For the foregoing reasons, Plaintiff's Application for the Court to Request Counsel is granted. Due to a scarcity of volunteer attorneys, some period of time may pass before counsel volunteers to represent Plaintiff. Nevertheless, this litigation will progress at a normal pace. If an attorney volunteers, the attorney will contact Plaintiff directly. There is no guarantee, however, that a volunteer attorney will decide to take the case, and plaintiff should be prepared to proceed with the case pro se. Of course, if an attorney offers to take the case, it is entirely Plaintiff's decision whether to retain that attorney or not. The Court has established a Pro Bono Fund to encourage greater attorney representation of pro se litigants. The Fund is especially intended for attorneys for whom pro bono service is a financial hardship. See http://www.nysd.circ2.dcn/docs/prose/pro_bono_fund_order.pdf.]

The Clerk of the Court is respectfully requested to mail a copy to Plaintiff at the address listed on ECF and show proof of service on the docket.

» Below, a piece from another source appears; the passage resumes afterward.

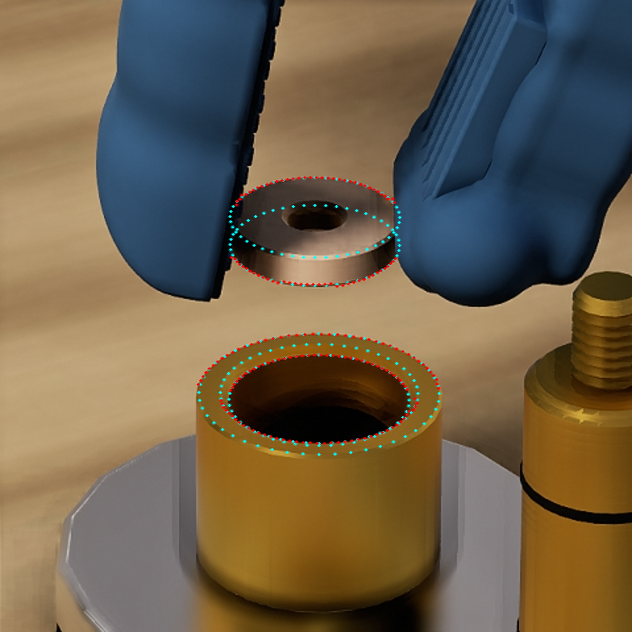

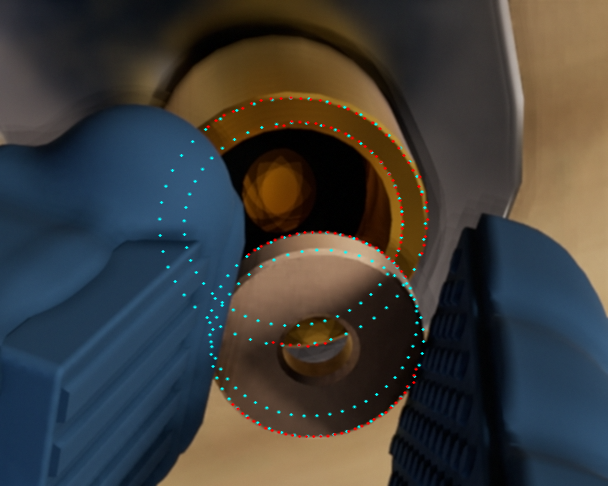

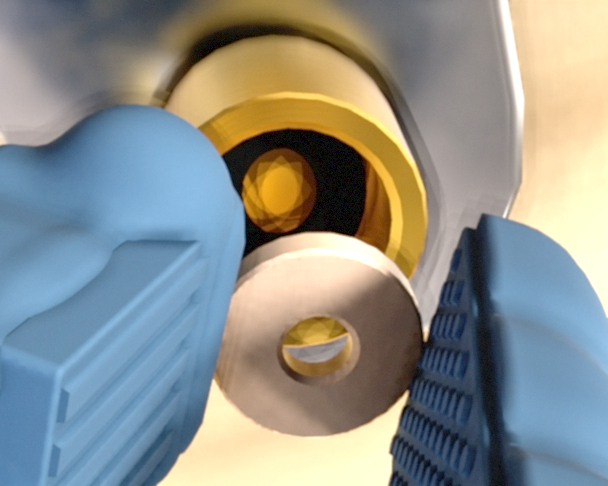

The Court certifies under 28 U.S.C. § 1915(a)(3) that any appeal from this Order would not be taken in good faith and therefore IFP status is denied for the purpose of an appeal. See Coppedge v. United States, 369 U.S. 438, 444-45 (1962).

SO ORDERED.

FootNotes


1. The Court noted in the Opinion and Order dated October 12, 2018 (ECF No. 151), that the claim of excessive force as it relates to Plaintiff's detached retina could not be sustained. The Court granted Defendants' Motion for Summary Judgment only for that specific injury. However, Defendants' motion was denied regarding the other injuries Plaintiff sustained.